If the Cliven Bundy affair tells us anything, it is that bigots usually reveal themselves as such sooner or later. As the General Assembly of the Presbyterian Church (USA) prepares to vote on divestment from Israel, one of the major divestment proponents has decided to follow Bundy’s example. I speak of Reverend Larry Grimm, of the Capitol Heights Presbyterian Church in Denver, Colorado, and the former chair of the Justice Commission of the Colorado Council of Churches.
In a Facebook posting a few days ago, Grimm wrote this heartfelt invitation to Israeli Jews:
America is the Promised Land. We all know this. Come to the land of opportunity. Quit feeling guilt about what you are doing in Palestine, Jewish friends. Stop it. Come home to America!
https://www.facebook.com/...
I can think of no legitimate reason why Grimm thinks that Jewish Israelis would feel at home in America. There are more than 6 million Jews in Israel. Most of them were born in Israel, and have lived their entire lives there. Many Jewish families have been in Israel for decades, going back before the creation of the state. Indeed, there are Jews in Israel whose families have lived there continuously for centuries. Yet Grimm thinks they should all deport themselves to America. I note, also, that Grimm isn’t calling for Christians or Muslims to leave Israel for America; only Jews.
This is the ugly side of BDS, the side BDS proponents don’t want you to see. BDS proponents will argue until they are blue in the face that BDS is only about stopping the occupation, but that’s where they start to get coy. Try to get them to define what they mean by “occupation.” Do they mean the West Bank and Gaza, or are they also including land that is now the state of Israel? Grimm’s call for Jews to leave for America shows exactly where he stands: he believes that the entire region is “occupied Palestine,” not just the West Bank and Gaza. He denies any Jewish connection to the region, to the land, to the history and heritage. He is saying that Jews have no legitimate right to statehood or self-determination, while Palestinians do. And by denying Jews the right to statehood while claiming that the Palestinians have that right, he is demonstrating his anti-semitism for all to see, whether they want to or not.

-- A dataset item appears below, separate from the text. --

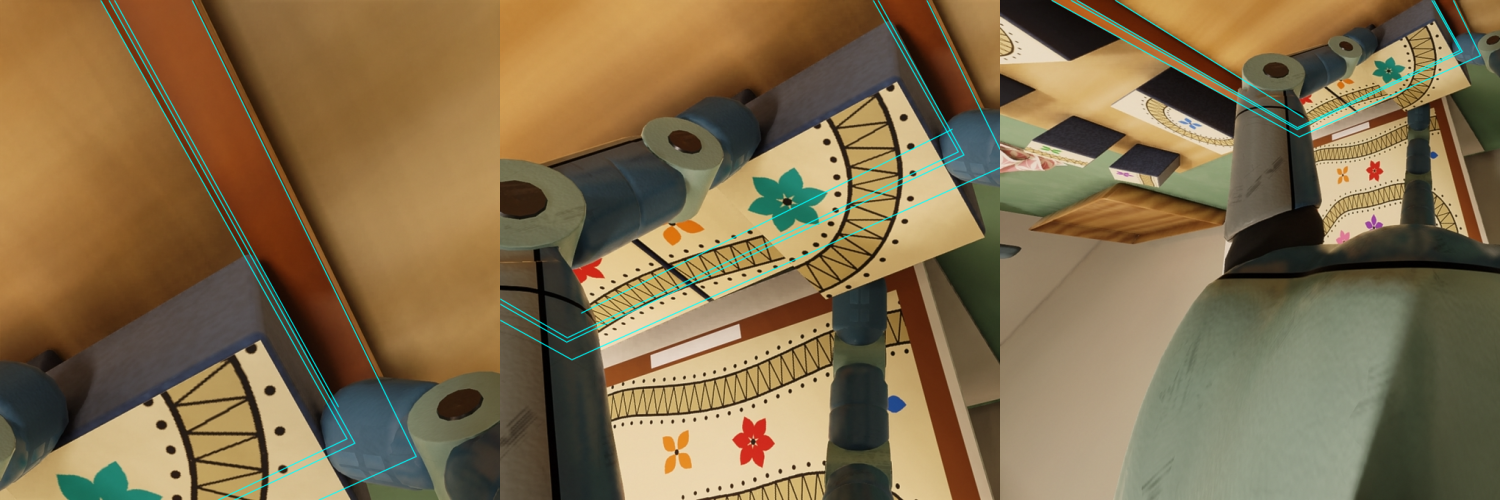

This anti-semitism is coyly embedded in BDS, despite proponents’ protestations to the contrary. You see, BDS calls for creation of a Palestinian state in the West Bank and Gaza, a notion which I have no problem with. But then BDS goes a step farther, and calls for all the Palestinian refugees, including millions who have never set foot in Israel as a child or adult, to have “the right” to return to Israel. This is where the coyness comes in, because they know that resettling millions of Palestinians in Israel will quickly change the demographics of Israel, turning it from a majority-Jewish homeland of the Jewish people into a state where Jews are in the minority. And of course, these coy BDS proponents are all about democracy, so if the new non-Jewish majority of Israel decides it should no longer be a Jewish homeland, if it should change its name to Palestine, that’s just the will of the majority, right? That’s democracy in action. That’s their endgame – Palestine and Palestine, side by side. But they will never openly admit to that, they aren’t courageous enough. Reverend Grimm is, though. He has the guts to say what he really wants, which is to deport all the Jews from Israel, six million of them, and turn Israel over to “its rightful inhabitants,” the Palestinians.
Grimm isn’t alone in his anti-semitism. The pamphlet being used by BDS proponents in the Presbyterian Church, “Zionism Unsettled,” has been endorsed by the notorious bigot, David Duke:
In a major breakthrough in the worldwide struggle against Zionist extremism, the largest Presbyterian church in the United States, the PC(USA), has issued a formal statement calling Zionism “Jewish Supremacism” — a term first coined and made popular by Dr. David Duke.
http://davidduke.com/...
When a white supremacist bigot like David Duke thinks you are on the right track, when he endorses your actions, you may be a bigot. And if you characterize Zionism, the expression of the idea that Jews, like other peoples (including Palestinians), are entitled to their own homeland and self-determination, as “supremacism,” you are putting yourself squarely in the camp of the bigots, of the anti-semites. So one must ask, does the Presbyterian Church, a church whose membership has declined by about 30 percent over the past 15 years, want to marginalize itself further by endorsing the views of bigots?